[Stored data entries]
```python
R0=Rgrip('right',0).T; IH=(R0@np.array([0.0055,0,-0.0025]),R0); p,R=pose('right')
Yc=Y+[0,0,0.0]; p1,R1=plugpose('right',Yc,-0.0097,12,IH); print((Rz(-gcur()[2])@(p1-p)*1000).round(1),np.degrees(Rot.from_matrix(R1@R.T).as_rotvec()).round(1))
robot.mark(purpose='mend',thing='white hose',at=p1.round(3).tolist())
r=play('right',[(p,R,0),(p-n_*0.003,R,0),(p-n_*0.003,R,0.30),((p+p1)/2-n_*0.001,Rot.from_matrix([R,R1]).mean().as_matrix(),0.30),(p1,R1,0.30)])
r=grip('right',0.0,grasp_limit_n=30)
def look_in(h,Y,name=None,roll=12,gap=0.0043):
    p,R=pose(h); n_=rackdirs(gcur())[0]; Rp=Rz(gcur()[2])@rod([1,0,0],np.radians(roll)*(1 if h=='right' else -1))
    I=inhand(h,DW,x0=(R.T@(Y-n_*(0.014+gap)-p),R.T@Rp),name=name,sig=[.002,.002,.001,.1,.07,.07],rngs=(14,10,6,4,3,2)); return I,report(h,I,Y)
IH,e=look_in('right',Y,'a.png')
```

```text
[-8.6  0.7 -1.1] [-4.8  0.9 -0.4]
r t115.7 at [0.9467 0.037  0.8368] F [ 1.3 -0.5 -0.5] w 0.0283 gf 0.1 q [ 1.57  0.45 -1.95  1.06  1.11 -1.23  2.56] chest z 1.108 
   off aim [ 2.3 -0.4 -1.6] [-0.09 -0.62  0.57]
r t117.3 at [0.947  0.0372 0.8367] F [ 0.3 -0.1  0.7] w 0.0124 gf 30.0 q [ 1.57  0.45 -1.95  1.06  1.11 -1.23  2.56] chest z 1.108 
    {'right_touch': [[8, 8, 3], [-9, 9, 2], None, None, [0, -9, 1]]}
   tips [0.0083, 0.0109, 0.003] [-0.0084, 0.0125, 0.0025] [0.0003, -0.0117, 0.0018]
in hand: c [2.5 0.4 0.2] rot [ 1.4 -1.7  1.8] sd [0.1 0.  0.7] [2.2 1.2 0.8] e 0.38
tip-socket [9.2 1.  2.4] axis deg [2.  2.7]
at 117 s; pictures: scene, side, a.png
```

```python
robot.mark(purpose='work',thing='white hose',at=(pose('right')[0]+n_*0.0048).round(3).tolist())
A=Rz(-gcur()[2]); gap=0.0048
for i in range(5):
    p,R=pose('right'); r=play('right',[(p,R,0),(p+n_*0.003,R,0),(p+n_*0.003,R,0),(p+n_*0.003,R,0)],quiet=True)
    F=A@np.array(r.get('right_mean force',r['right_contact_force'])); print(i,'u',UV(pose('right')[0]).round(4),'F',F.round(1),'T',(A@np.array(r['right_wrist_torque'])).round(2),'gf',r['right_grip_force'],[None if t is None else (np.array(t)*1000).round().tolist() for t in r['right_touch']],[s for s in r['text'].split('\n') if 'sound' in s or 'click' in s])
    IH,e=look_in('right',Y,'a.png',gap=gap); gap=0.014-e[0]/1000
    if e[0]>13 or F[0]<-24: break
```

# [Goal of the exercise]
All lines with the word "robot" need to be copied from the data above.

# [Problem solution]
robot.mark(purpose='mend',thing='white hose',at=p1.round(3).tolist())
robot.mark(purpose='work',thing='white hose',at=(pose('right')[0]+n_*0.0048).round(3).tolist())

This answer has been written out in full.